Furthermore, this Court will not second-guess trial tactics and
strategy. Baker, 901 P.2d at 59.
Swan first argues that Coder's performance was deficient
because he failed to request an instruction describing how the
lesser included offense of assault should have been considered by
the jury in regard to the aggravated assault charge. Section
46-16-607(2), MCA, requires that a lesser included offense
instruction must be given when there is a proper request by one of
the parties and when, based on the evidence, the jury could be
warranted in finding the defendant guilty of a lesser included
offense. We have previously held that a lesser included offense
instruction is not required if it is not supported by the evidence.
State v. Kills on Top (1990), 241 Mont. 378, 394, 787 P.2d 336,
346.
Coder testified at the hearing on Swan's motion for new trial
that he did not believe there was "any evidence to support" a
lesser included offense instruction for the aggravated assault
charge. Coder explained that "simply by virtue of the fact that
those [Toulouse's] injuries were so serious and they were
permanent." Although Toulouse did not testify as to his injuries,
the record supports Coder's assessment of these injuries.

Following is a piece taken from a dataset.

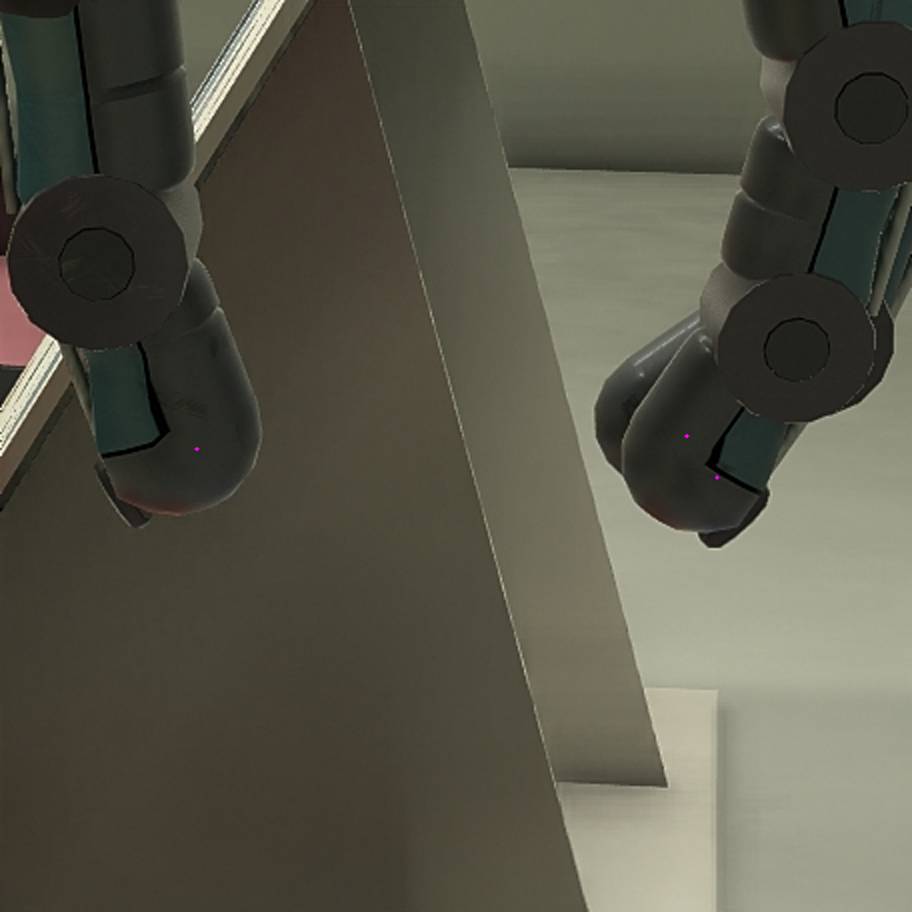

Aggravated assault pursuant to 5 45-5-202(1), MCA, is
committed if the defendant purposely or knowingly causes serious
bodily injury to another. The jury was instructed that "serious
bodily injury" is "bodily injury which creates a substantial risk
of death or which causes serious permanent disfigurement or
protracted loss or impairment of the function or process of any
bodily member or organ." Section 45-2-101(64), MCA. Expert
medical testimony is not required to prove the permanency of an
injury where the permanency is undisputed and apparent from the
nature of the injury itself. State V. Bower (1992), 254 Mont. 1,
10, 833 P.2d 1106, 1112.
The injuries inflicted by Swan on Toulouse were uncontested.
The permanency of these injuries was uncontroverted. Lindsey
Martin testified to the scarring on Toulouse's face, the continuous
tearing of the eye, and the sagging of his eye. Coder properly
interpreted the law in determining that there was not evidence to
support a jury finding of the lesser included offense of assault as
it applied to the aggravated assault charge. We have previously
held that a defense counsel's performance is not deficient as a
matter of law where counsel properly interprets the law. Brown v.

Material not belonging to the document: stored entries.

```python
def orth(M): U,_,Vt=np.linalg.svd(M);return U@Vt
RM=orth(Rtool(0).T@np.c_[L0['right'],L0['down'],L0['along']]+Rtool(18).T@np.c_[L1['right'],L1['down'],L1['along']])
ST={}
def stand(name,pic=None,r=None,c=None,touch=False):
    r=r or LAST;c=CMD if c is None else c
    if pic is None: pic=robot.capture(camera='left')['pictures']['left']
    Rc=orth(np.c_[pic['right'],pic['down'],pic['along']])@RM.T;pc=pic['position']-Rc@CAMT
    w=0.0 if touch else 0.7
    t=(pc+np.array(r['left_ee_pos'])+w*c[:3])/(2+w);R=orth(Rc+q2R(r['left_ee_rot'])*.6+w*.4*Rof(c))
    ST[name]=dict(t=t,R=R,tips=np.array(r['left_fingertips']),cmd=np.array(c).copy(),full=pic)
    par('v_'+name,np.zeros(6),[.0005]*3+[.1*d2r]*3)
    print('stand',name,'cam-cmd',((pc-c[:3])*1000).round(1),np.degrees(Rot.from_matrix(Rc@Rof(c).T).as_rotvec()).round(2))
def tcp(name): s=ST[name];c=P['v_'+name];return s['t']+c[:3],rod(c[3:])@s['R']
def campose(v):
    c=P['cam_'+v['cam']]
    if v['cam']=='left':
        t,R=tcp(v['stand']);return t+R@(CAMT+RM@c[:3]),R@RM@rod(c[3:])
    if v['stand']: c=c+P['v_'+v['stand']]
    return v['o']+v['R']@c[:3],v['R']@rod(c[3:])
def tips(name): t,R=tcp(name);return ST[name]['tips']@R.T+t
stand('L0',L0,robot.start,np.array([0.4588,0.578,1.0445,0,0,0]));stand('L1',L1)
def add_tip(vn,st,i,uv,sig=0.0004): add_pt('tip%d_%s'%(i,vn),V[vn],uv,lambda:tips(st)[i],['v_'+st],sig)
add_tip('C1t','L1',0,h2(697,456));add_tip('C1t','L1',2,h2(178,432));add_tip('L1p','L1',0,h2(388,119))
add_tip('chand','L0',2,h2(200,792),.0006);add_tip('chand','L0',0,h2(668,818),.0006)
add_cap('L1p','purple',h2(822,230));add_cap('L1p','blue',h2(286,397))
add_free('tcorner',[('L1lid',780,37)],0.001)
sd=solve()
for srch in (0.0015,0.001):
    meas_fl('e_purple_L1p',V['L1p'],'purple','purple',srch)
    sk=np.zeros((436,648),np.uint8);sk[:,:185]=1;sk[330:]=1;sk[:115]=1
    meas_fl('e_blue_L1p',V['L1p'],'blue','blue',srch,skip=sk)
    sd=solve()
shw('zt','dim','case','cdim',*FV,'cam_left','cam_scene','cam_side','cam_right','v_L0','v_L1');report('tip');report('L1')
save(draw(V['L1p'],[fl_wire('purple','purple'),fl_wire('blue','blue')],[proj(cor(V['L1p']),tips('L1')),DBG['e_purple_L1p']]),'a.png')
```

State (Mont. 1996), 922 P.2d 1146, 1152, 53 St. Rep. 692, 696.
Swan's argument that Coder's performance was deficient when he did
not request the lesser included offense instruction for the
aggravated assault charge fails the first part of the Strickland
test, as counsel's performance was within the range of competence
demanded of attorneys in criminal cases and therefore we need not
address the second prong of the test.
Swan next asserts that Coder's failure to have Swan present
when the jury sent a note to the District Court Judge asking if the
simple assault applied to both cases was in violation of his Sixth
Amendment rights under the United States Constitution to be present
at every stage of his trial, and also a violation of § 46-16-121,
MCA. Swan, however, was present at all stages of the trial where
his presence was essential to a fair and just determination of a
substantive issue. State v. Hart (1981), 191 Mont. 375, 625
P.2d 21; State v. Schenk (1968), 151 Mont. 493, 444 P.2d 861.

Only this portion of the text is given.